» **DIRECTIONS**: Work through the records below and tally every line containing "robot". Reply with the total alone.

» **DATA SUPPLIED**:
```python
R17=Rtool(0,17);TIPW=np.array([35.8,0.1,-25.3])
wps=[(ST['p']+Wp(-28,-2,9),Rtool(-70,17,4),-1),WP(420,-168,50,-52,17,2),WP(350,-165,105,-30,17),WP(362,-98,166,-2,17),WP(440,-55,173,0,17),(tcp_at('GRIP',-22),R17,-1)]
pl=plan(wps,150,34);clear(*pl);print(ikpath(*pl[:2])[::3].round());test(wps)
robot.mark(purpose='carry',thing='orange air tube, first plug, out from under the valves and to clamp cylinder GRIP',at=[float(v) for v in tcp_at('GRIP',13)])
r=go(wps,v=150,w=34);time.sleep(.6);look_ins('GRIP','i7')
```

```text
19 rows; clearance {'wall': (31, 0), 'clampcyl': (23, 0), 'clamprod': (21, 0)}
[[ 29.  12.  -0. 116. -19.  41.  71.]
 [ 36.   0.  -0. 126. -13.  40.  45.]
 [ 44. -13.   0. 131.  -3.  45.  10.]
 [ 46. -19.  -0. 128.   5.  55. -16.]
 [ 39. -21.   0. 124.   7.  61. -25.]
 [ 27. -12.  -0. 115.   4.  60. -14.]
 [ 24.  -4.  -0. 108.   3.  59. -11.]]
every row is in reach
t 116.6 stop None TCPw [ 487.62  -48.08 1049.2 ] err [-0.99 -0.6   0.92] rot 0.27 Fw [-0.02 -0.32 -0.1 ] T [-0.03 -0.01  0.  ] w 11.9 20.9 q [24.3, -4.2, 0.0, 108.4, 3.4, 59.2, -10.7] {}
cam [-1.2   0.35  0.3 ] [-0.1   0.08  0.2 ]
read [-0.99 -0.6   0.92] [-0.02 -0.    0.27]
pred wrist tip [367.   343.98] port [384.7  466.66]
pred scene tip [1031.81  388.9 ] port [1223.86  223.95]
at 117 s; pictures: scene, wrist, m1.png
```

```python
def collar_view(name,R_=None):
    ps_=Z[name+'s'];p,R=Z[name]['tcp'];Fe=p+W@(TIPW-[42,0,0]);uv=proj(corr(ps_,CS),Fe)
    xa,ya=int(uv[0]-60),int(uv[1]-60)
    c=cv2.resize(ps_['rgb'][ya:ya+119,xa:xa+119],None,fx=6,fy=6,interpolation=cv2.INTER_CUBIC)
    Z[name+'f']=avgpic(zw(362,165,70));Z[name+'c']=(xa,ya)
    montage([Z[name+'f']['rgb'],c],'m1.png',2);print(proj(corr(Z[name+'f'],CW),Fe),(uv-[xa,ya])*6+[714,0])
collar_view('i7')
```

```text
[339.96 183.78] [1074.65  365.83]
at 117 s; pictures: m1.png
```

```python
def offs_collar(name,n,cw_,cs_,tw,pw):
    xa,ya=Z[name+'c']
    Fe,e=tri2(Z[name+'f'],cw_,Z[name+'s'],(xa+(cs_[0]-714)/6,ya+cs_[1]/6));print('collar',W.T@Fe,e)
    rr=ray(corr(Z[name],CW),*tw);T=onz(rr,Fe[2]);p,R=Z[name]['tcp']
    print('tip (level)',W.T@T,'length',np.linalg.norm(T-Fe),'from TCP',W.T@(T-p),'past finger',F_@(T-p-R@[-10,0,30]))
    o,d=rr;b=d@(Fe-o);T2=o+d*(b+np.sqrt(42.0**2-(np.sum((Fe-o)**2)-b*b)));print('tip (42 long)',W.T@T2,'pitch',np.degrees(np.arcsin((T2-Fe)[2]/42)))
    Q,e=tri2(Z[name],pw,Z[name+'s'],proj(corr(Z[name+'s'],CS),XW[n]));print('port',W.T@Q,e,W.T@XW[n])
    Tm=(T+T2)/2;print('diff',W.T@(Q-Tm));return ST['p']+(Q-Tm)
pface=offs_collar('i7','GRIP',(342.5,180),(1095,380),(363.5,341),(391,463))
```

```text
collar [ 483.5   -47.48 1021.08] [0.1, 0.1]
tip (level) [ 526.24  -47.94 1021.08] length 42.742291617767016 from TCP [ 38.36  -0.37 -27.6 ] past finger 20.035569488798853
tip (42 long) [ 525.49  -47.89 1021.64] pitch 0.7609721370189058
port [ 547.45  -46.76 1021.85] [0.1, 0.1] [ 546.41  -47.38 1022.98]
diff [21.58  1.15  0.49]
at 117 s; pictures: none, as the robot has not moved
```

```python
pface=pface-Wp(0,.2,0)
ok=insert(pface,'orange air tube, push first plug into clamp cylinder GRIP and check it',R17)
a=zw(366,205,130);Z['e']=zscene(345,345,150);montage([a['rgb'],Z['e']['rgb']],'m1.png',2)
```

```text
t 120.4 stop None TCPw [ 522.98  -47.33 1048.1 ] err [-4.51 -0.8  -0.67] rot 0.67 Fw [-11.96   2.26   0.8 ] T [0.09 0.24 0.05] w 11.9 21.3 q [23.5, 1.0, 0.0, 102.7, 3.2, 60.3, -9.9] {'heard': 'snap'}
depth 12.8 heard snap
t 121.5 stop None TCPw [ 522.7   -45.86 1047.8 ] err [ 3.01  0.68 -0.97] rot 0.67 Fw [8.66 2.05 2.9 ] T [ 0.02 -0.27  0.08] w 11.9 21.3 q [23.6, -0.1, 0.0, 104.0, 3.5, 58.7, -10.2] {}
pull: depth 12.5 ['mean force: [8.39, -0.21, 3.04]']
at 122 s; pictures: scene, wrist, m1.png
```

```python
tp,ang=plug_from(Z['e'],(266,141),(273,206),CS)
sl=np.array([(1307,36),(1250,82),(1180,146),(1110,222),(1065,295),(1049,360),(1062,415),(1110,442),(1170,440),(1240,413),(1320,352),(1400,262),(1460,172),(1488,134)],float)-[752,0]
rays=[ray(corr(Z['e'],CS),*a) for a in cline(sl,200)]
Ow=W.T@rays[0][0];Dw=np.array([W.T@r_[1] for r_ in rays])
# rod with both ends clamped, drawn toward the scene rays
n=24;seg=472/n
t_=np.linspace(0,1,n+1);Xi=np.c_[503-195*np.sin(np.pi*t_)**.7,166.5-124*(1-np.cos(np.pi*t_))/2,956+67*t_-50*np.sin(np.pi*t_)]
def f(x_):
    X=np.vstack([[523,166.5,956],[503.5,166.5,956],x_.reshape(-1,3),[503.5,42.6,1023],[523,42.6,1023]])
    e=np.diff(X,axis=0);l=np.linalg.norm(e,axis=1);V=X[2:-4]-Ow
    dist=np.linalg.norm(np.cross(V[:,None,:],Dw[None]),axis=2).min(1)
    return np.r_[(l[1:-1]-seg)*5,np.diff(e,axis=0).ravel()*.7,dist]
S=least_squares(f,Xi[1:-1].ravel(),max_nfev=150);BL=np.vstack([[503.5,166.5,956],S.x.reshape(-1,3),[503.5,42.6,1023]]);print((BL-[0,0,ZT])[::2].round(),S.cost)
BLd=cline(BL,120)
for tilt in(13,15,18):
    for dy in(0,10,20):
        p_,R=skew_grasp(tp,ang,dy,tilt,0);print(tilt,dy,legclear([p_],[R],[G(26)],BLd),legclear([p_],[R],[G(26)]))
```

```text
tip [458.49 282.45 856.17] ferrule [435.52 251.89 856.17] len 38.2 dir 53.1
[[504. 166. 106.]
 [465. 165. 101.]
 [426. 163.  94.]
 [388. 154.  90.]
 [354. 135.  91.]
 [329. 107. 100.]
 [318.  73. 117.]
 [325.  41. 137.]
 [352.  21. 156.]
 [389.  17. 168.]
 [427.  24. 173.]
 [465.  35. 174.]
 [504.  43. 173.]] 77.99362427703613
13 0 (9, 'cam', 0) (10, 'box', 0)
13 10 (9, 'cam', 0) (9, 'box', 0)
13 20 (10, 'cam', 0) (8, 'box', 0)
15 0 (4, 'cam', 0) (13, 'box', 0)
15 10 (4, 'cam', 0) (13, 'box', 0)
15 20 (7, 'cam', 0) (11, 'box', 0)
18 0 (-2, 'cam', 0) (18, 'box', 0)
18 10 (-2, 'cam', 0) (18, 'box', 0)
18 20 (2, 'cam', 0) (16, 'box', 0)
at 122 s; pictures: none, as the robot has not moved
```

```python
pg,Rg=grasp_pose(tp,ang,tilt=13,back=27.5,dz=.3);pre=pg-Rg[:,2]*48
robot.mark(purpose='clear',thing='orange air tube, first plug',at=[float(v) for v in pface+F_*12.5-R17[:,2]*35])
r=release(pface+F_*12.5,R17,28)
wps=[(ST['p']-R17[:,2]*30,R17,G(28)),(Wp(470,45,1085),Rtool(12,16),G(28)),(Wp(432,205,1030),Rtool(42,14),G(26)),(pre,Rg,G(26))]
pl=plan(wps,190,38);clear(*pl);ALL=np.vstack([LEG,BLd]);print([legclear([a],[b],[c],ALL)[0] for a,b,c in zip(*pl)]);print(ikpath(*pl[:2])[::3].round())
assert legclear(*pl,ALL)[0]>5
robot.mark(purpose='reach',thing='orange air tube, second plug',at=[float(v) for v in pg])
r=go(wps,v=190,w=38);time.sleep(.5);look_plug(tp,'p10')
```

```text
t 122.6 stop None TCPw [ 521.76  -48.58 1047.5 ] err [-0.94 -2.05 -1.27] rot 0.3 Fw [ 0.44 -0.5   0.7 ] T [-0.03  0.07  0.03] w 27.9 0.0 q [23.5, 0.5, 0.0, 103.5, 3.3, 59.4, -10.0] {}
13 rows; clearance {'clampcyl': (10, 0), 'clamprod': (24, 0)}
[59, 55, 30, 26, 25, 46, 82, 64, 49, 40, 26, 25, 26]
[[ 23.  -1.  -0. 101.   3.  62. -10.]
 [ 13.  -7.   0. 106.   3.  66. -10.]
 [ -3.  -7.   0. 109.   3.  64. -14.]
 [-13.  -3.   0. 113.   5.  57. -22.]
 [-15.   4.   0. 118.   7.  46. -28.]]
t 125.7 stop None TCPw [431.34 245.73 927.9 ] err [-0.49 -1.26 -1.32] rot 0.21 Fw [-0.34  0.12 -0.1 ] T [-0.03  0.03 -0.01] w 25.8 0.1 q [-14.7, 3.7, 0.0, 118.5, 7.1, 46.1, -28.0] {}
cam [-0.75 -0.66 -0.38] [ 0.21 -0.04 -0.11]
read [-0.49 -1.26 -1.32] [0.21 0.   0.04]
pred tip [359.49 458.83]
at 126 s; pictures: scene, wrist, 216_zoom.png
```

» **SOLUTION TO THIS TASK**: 5